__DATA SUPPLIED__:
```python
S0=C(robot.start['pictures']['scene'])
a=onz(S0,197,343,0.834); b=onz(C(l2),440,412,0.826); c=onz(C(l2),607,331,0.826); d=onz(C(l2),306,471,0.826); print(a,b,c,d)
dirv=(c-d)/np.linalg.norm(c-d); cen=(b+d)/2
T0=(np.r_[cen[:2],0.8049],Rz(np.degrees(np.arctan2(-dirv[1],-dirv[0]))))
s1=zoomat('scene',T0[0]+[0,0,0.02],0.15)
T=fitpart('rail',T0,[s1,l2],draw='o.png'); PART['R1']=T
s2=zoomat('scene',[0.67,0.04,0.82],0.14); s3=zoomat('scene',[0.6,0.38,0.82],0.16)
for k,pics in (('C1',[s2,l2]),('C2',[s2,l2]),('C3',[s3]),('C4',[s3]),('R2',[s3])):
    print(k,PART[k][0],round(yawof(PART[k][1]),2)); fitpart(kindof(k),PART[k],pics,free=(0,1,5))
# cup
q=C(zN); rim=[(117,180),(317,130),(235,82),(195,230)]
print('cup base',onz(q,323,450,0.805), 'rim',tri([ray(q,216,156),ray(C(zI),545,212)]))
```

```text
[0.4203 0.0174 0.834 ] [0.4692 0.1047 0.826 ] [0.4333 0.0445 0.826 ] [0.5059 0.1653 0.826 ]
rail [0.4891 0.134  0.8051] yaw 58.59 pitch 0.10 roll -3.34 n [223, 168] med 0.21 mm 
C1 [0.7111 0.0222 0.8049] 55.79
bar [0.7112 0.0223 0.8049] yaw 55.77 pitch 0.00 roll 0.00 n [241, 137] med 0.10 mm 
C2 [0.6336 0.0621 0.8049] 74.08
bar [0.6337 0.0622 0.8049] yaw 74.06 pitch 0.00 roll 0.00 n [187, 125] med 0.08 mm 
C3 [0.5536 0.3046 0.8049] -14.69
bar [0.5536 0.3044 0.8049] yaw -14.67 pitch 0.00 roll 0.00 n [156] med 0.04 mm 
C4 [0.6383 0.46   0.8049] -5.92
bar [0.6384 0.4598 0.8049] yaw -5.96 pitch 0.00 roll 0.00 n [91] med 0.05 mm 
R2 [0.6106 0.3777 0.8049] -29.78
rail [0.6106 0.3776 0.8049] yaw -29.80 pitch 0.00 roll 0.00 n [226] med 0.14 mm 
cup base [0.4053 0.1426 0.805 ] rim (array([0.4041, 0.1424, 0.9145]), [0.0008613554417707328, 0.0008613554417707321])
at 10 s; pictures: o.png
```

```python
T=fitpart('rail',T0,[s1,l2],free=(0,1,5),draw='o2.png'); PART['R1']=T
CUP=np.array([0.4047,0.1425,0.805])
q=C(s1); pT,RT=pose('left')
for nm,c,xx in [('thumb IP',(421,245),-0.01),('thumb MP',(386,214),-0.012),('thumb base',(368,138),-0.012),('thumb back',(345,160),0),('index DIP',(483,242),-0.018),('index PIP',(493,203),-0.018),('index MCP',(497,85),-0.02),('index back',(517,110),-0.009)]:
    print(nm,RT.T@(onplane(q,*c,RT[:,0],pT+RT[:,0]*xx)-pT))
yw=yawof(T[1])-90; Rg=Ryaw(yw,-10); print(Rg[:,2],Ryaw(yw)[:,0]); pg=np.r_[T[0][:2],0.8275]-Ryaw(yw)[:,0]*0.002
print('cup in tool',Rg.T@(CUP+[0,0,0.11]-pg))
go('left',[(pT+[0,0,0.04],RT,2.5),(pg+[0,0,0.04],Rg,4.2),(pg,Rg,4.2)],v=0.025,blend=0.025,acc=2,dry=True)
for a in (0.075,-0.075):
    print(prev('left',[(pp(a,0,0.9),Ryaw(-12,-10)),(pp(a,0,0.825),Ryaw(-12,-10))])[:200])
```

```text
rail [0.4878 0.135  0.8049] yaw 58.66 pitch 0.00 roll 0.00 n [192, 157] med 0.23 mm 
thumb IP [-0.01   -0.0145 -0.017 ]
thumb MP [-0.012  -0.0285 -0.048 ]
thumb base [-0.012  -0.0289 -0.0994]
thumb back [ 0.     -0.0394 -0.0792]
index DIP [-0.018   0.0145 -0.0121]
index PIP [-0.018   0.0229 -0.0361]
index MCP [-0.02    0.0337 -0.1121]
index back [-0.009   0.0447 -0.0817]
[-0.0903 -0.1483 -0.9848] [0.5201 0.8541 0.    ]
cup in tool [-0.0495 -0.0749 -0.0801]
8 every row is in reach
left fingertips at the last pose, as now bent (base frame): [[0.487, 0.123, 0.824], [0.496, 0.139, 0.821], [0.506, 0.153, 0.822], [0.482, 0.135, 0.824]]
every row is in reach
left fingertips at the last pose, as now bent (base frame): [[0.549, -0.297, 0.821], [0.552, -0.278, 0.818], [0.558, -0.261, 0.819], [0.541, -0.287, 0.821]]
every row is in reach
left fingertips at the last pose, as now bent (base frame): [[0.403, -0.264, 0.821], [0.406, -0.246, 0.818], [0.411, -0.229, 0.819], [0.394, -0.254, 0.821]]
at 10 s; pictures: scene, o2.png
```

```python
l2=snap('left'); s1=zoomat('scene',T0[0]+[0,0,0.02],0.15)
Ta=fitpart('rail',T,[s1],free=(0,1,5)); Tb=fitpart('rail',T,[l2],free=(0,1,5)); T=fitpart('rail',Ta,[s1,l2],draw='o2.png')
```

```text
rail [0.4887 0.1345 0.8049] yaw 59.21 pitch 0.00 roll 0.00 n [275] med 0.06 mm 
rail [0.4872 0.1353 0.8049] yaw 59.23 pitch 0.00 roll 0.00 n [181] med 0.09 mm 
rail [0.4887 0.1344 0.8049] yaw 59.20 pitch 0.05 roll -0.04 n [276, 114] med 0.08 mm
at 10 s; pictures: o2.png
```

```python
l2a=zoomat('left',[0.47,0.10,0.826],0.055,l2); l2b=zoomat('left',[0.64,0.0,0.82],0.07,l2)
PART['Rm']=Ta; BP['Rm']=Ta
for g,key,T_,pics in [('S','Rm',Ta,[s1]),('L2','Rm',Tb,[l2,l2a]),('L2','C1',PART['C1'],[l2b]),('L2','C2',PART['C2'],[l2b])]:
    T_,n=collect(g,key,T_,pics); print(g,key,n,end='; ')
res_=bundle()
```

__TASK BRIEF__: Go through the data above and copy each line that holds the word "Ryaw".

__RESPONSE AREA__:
yw=yawof(T[1])-90; Rg=Ryaw(yw,-10); print(Rg[:,2],Ryaw(yw)[:,0]); pg=np.r_[T[0][:2],0.8275]-Ryaw(yw)[:,0]*0.002
    print(prev('left',[(pp(a,0,0.9),Ryaw(-12,-10)),(pp(a,0,0.825),Ryaw(-12,-10))])[:200])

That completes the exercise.